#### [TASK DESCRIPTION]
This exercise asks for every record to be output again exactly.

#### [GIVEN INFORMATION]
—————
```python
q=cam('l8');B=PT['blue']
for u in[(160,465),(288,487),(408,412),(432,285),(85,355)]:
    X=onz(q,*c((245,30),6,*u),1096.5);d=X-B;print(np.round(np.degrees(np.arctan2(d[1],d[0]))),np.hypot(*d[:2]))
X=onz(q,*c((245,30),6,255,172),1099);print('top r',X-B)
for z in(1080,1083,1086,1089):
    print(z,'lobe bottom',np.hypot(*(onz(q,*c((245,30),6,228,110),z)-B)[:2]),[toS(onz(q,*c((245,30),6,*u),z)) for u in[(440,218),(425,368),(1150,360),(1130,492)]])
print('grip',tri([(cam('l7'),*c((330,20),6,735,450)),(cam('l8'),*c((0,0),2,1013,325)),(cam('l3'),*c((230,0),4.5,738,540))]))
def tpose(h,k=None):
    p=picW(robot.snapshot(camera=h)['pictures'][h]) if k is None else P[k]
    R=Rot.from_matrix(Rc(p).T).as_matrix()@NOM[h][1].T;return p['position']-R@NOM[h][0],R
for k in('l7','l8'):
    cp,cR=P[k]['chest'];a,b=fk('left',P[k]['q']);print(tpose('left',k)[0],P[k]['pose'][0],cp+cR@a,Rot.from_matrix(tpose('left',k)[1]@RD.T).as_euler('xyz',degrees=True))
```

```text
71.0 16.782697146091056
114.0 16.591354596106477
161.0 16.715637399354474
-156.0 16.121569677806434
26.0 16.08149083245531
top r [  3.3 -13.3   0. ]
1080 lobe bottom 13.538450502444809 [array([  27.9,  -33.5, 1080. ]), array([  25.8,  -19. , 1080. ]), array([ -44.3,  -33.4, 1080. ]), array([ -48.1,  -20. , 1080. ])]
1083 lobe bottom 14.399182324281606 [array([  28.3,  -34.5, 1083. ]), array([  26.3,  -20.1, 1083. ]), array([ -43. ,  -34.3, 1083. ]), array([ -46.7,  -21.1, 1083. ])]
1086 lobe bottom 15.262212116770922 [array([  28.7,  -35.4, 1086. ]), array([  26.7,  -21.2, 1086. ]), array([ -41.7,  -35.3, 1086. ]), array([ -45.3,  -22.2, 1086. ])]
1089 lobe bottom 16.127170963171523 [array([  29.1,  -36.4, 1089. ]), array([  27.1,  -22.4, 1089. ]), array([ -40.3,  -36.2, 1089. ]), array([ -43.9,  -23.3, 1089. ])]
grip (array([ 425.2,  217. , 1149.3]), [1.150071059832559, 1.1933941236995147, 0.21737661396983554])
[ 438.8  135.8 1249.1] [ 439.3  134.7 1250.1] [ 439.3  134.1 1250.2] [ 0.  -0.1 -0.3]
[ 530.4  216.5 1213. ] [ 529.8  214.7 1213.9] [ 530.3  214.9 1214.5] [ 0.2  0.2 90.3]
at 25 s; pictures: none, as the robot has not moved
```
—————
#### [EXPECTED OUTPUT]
```python
q=cam('l8');B=PT['blue']
for u in[(160,465),(288,487),(408,412),(432,285),(85,355)]:
    X=onz(q,*c((245,30),6,*u),1096.5);d=X-B;print(np.round(np.degrees(np.arctan2(d[1],d[0]))),np.hypot(*d[:2]))
X=onz(q,*c((245,30),6,255,172),1099);print('top r',X-B)
for z in(1080,1083,1086,1089):
    print(z,'lobe bottom',np.hypot(*(onz(q,*c((245,30),6,228,110),z)-B)[:2]),[toS(onz(q,*c((245,30),6,*u),z)) for u in[(440,218),(425,368),(1150,360),(1130,492)]])
print('grip',tri([(cam('l7'),*c((330,20),6,735,450)),(cam('l8'),*c((0,0),2,1013,325)),(cam('l3'),*c((230,0),4.5,738,540))]))
def tpose(h,k=None):
    p=picW(robot.snapshot(camera=h)['pictures'][h]) if k is None else P[k]
    R=Rot.from_matrix(Rc(p).T).as_matrix()@NOM[h][1].T;return p['position']-R@NOM[h][0],R
for k in('l7','l8'):
    cp,cR=P[k]['chest'];a,b=fk('left',P[k]['q']);print(tpose('left',k)[0],P[k]['pose'][0],cp+cR@a,Rot.from_matrix(tpose('left',k)[1]@RD.T).as_euler('xyz',degrees=True))
```

```text
71.0 16.782697146091056
114.0 16.591354596106477
161.0 16.715637399354474
-156.0 16.121569677806434
26.0 16.08149083245531
top r [  3.3 -13.3   0. ]
1080 lobe bottom 13.538450502444809 [array([  27.9,  -33.5, 1080. ]), array([  25.8,  -19. , 1080. ]), array([ -44.3,  -33.4, 1080. ]), array([ -48.1,  -20. , 1080. ])]
1083 lobe bottom 14.399182324281606 [array([  28.3,  -34.5, 1083. ]), array([  26.3,  -20.1, 1083. ]), array([ -43. ,  -34.3, 1083. ]), array([ -46.7,  -21.1, 1083. ])]
1086 lobe bottom 15.262212116770922 [array([  28.7,  -35.4, 1086. ]), array([  26.7,  -21.2, 1086. ]), array([ -41.7,  -35.3, 1086. ]), array([ -45.3,  -22.2, 1086. ])]
1089 lobe bottom 16.127170963171523 [array([  29.1,  -36.4, 1089. ]), array([  27.1,  -22.4, 1089. ]), array([ -40.3,  -36.2, 1089. ]), array([ -43.9,  -23.3, 1089. ])]
grip (array([ 425.2,  217. , 1149.3]), [1.150071059832559, 1.1933941236995147, 0.21737661396983554])
[ 438.8  135.8 1249.1] [ 439.3  134.7 1250.1] [ 439.3  134.1 1250.2] [ 0.  -0.1 -0.3]
[ 530.4  216.5 1213. ] [ 529.8  214.7 1213.9] [ 530.3  214.9 1214.5] [ 0.2  0.2 90.3]
at 25 s; pictures: none, as the robot has not moved
```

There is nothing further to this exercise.